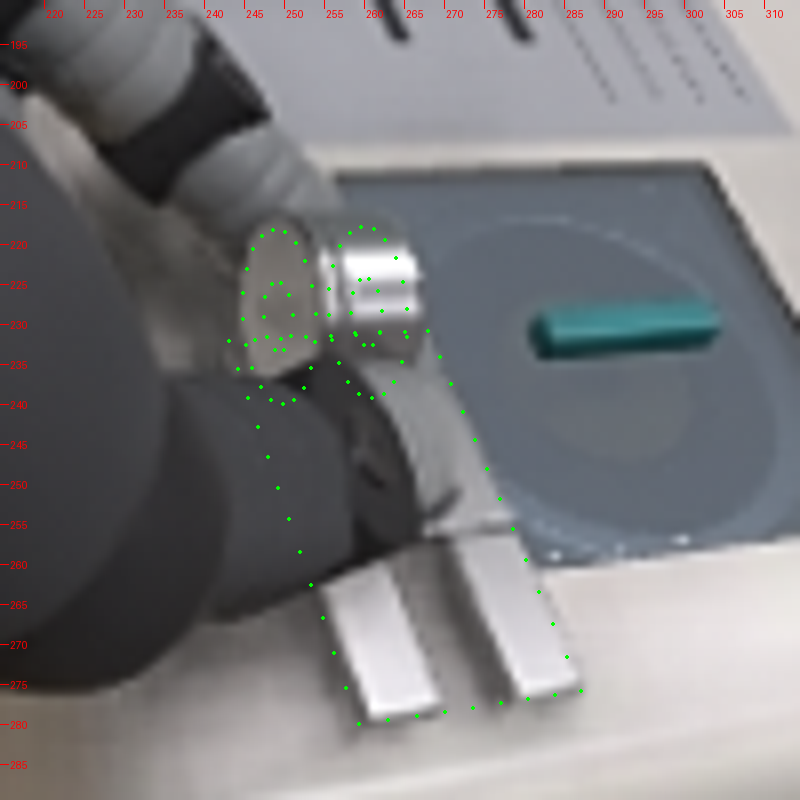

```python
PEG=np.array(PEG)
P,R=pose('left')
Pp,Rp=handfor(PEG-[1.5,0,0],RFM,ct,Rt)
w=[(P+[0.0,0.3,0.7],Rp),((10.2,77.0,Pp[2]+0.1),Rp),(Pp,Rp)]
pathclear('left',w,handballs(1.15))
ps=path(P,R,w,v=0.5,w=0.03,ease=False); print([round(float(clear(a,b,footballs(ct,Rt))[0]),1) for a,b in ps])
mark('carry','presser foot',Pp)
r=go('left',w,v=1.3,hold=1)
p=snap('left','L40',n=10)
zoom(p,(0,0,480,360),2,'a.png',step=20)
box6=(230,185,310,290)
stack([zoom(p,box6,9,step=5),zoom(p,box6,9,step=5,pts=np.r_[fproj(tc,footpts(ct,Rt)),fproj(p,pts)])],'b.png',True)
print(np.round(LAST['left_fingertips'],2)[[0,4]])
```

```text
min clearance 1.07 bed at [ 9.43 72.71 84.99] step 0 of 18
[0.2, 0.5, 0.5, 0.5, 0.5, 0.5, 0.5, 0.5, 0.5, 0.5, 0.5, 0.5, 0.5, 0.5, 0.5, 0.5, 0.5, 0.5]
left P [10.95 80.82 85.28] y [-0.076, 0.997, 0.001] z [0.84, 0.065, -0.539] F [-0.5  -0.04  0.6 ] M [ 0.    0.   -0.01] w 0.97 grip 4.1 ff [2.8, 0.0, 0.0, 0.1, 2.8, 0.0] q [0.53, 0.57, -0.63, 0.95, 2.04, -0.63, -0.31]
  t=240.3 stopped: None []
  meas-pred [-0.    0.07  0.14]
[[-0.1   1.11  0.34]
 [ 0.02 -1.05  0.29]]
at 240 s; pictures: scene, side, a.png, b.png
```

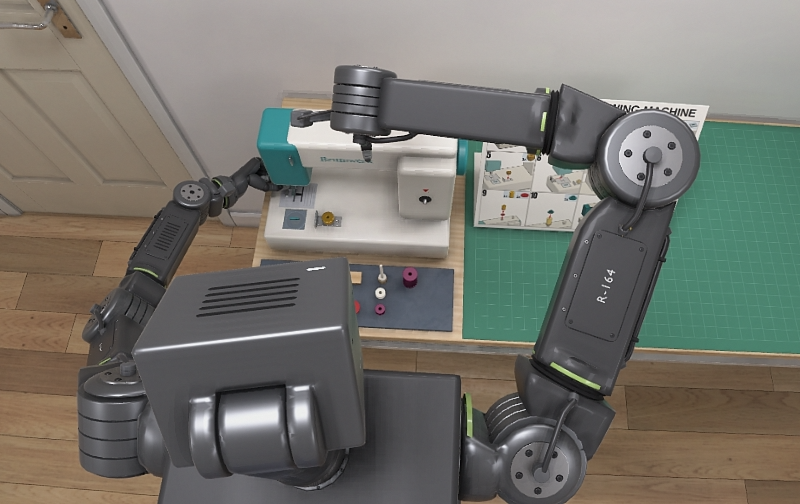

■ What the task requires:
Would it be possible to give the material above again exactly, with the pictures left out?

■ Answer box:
```python
PEG=np.array(PEG)
P,R=pose('left')
Pp,Rp=handfor(PEG-[1.5,0,0],RFM,ct,Rt)
w=[(P+[0.0,0.3,0.7],Rp),((10.2,77.0,Pp[2]+0.1),Rp),(Pp,Rp)]
pathclear('left',w,handballs(1.15))
ps=path(P,R,w,v=0.5,w=0.03,ease=False); print([round(float(clear(a,b,footballs(ct,Rt))[0]),1) for a,b in ps])
mark('carry','presser foot',Pp)
r=go('left',w,v=1.3,hold=1)
p=snap('left','L40',n=10)
zoom(p,(0,0,480,360),2,'a.png',step=20)
box6=(230,185,310,290)
stack([zoom(p,box6,9,step=5),zoom(p,box6,9,step=5,pts=np.r_[fproj(tc,footpts(ct,Rt)),fproj(p,pts)])],'b.png',True)
print(np.round(LAST['left_fingertips'],2)[[0,4]])
```

```text
min clearance 1.07 bed at [ 9.43 72.71 84.99] step 0 of 18
[0.2, 0.5, 0.5, 0.5, 0.5, 0.5, 0.5, 0.5, 0.5, 0.5, 0.5, 0.5, 0.5, 0.5, 0.5, 0.5, 0.5, 0.5]
left P [10.95 80.82 85.28] y [-0.076, 0.997, 0.001] z [0.84, 0.065, -0.539] F [-0.5  -0.04  0.6 ] M [ 0.    0.   -0.01] w 0.97 grip 4.1 ff [2.8, 0.0, 0.0, 0.1, 2.8, 0.0] q [0.53, 0.57, -0.63, 0.95, 2.04, -0.63, -0.31]
  t=240.3 stopped: None []
  meas-pred [-0.    0.07  0.14]
[[-0.1   1.11  0.34]
 [ 0.02 -1.05  0.29]]
at 240 s; pictures: scene, side, a.png, b.png
```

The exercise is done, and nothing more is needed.